Als angemessen sieht das Sozialamt Kosten für eine Sozialbestattung an, wenn sie beim Urnengrab 1 500 und bei Erdbestattungen 2 300 Euro nicht übersteigen. Das ist aber von Fall zu Fall sehr unterschiedlich und hängt vor allem von den unterschiedlichen Friedhofsgebühren der Städte und Gemeinden ab.

Nicht übernommen werden zum Beispiel die Kosten für Zeitungsanzeigen, den Trauerredner sowie Aufwendungen für die Erledigung von Formalitäten, erklärt Petra Halbekath.

Während die Kosten für Grabplatten zusätzlich zu den Bestattungskosten gewährt werden können, kommt das Amt für Grabsteine und Grabsteineinfassungen nur auf, wenn die jeweilige Friedhofssatzung diese vorschreibt. Allerdings werde auch hier geschaut, was notwendig ist.

Ordnungsämter in der Pflicht

Sollte kein Angehöriger auffindbar sein, tritt die sogenannte Ersatzvornahme in Kraft. Das heißt, die Ordnungsämter der Kommunen sind zuständig und müssen die Bestattung in Auftrag geben, so Braunsdorf.

Petra Halbekath macht es an einem Beispiel aus Köthen deutlich: Im Februar hatten wir einen Fall, wo ein Sohn des Verstorbenen das Erbe ausgeschlagen hat.

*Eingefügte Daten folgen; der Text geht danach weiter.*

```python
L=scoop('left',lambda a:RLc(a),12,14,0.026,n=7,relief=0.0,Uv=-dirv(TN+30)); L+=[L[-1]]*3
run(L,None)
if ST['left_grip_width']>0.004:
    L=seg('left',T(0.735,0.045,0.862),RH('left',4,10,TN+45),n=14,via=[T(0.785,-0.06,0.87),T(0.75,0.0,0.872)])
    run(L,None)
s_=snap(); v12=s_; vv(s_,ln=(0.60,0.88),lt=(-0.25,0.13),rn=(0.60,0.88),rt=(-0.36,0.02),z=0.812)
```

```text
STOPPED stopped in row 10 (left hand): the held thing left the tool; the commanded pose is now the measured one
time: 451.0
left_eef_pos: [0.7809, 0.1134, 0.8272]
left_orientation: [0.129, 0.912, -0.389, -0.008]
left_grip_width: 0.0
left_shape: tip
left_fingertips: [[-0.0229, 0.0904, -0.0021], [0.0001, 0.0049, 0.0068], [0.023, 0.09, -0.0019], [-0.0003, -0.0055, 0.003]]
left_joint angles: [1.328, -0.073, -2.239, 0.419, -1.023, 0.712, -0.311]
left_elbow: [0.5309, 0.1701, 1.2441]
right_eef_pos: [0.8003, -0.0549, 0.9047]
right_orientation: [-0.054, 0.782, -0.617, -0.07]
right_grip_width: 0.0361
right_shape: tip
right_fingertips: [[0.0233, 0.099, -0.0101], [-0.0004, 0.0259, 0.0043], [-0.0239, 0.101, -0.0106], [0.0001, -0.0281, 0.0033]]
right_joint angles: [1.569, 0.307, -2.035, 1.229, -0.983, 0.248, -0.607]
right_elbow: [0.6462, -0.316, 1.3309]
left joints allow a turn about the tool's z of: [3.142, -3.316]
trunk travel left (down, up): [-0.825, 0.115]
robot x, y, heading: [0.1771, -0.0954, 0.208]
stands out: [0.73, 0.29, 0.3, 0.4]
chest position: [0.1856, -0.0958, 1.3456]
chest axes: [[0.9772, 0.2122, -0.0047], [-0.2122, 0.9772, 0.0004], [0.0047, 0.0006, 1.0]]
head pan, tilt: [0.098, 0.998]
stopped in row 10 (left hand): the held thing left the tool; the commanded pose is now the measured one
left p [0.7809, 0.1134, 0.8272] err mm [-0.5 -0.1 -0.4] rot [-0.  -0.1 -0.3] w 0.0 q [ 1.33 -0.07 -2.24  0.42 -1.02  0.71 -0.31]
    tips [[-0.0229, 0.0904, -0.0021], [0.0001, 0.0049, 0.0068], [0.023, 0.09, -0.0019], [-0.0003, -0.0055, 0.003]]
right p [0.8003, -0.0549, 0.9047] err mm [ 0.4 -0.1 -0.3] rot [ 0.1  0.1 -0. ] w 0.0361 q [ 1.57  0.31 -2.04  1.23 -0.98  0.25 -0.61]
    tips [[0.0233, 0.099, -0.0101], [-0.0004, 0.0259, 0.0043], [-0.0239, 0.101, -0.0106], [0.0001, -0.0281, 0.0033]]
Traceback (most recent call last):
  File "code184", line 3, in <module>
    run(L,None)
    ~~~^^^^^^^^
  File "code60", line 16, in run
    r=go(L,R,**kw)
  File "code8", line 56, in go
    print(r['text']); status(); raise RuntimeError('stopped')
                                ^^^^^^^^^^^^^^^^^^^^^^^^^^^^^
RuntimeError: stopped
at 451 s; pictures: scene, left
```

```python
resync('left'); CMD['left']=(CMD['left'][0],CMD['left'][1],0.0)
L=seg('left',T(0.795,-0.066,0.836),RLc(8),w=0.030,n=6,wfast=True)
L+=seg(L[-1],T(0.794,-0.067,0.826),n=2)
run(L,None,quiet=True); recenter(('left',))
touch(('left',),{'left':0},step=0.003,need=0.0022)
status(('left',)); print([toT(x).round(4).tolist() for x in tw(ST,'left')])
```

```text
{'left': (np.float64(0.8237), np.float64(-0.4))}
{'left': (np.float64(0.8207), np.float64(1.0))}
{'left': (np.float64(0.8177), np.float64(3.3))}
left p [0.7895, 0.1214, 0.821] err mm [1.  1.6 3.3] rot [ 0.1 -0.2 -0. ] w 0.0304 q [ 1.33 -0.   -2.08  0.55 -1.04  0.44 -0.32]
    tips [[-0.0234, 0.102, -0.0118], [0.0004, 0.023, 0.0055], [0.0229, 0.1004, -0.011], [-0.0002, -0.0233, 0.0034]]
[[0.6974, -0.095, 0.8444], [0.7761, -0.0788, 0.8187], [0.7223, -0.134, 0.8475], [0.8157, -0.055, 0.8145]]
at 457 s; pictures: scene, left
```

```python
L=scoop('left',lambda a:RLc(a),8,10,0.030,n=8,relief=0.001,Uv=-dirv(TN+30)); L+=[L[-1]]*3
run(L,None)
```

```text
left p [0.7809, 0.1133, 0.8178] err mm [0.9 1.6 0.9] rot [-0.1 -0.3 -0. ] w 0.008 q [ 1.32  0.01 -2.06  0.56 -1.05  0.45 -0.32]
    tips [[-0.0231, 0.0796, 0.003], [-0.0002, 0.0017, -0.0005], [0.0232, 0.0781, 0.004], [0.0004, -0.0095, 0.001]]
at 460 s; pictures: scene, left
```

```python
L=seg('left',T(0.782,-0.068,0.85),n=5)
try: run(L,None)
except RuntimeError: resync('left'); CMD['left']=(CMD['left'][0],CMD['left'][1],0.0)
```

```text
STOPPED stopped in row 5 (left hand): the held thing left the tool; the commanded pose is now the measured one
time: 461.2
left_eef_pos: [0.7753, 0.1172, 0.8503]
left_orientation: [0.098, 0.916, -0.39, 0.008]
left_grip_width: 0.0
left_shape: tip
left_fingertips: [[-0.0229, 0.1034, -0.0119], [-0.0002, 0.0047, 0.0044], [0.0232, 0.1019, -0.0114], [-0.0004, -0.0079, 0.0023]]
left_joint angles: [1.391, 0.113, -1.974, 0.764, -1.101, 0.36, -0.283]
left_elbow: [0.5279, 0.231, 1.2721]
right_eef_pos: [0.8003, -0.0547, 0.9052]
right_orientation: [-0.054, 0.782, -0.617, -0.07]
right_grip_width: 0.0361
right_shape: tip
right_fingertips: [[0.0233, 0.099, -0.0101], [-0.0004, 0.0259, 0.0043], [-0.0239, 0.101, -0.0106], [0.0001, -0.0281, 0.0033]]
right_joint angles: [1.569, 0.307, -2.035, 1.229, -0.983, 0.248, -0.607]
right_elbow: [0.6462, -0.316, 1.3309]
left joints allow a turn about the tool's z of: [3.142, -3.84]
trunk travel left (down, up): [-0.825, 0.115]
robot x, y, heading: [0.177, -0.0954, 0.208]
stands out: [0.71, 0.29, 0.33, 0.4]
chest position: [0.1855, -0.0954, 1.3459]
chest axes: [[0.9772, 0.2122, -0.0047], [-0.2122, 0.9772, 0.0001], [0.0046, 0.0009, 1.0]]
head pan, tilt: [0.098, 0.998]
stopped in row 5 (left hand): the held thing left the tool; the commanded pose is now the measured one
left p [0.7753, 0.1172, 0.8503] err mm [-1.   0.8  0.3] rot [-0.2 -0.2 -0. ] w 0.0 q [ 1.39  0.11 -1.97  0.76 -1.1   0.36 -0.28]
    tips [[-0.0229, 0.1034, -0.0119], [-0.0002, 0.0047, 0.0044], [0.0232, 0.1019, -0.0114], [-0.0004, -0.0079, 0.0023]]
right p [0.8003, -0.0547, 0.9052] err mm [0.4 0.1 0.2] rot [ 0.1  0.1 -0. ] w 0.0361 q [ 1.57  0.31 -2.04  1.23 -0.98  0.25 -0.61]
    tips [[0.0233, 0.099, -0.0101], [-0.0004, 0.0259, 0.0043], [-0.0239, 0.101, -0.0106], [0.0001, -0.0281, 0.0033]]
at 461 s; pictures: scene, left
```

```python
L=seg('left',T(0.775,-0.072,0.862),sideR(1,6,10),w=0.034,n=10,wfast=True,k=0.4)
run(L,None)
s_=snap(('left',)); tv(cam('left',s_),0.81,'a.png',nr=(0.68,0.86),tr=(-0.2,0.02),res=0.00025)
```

Es bestand so gut wie kein Kontakt zwischen beiden. Der Sohn war seinerseits auch nicht zahlungsfähig. Hier blieb letztlich die Stadt auf den Bestattungskosten sitzen.

Ordnungsämter haben aber in einem solchen Fall das Recht, sich Zugang zur Wohnung des Verstorbenen zu verschaffen und sich über dessen finanzielle Verhältnisse bei Banken und Behörden zu informieren, um sich die Kosten zurückzuholen.

Das Sozialamt sei in einem solchen Fall nicht zuständig.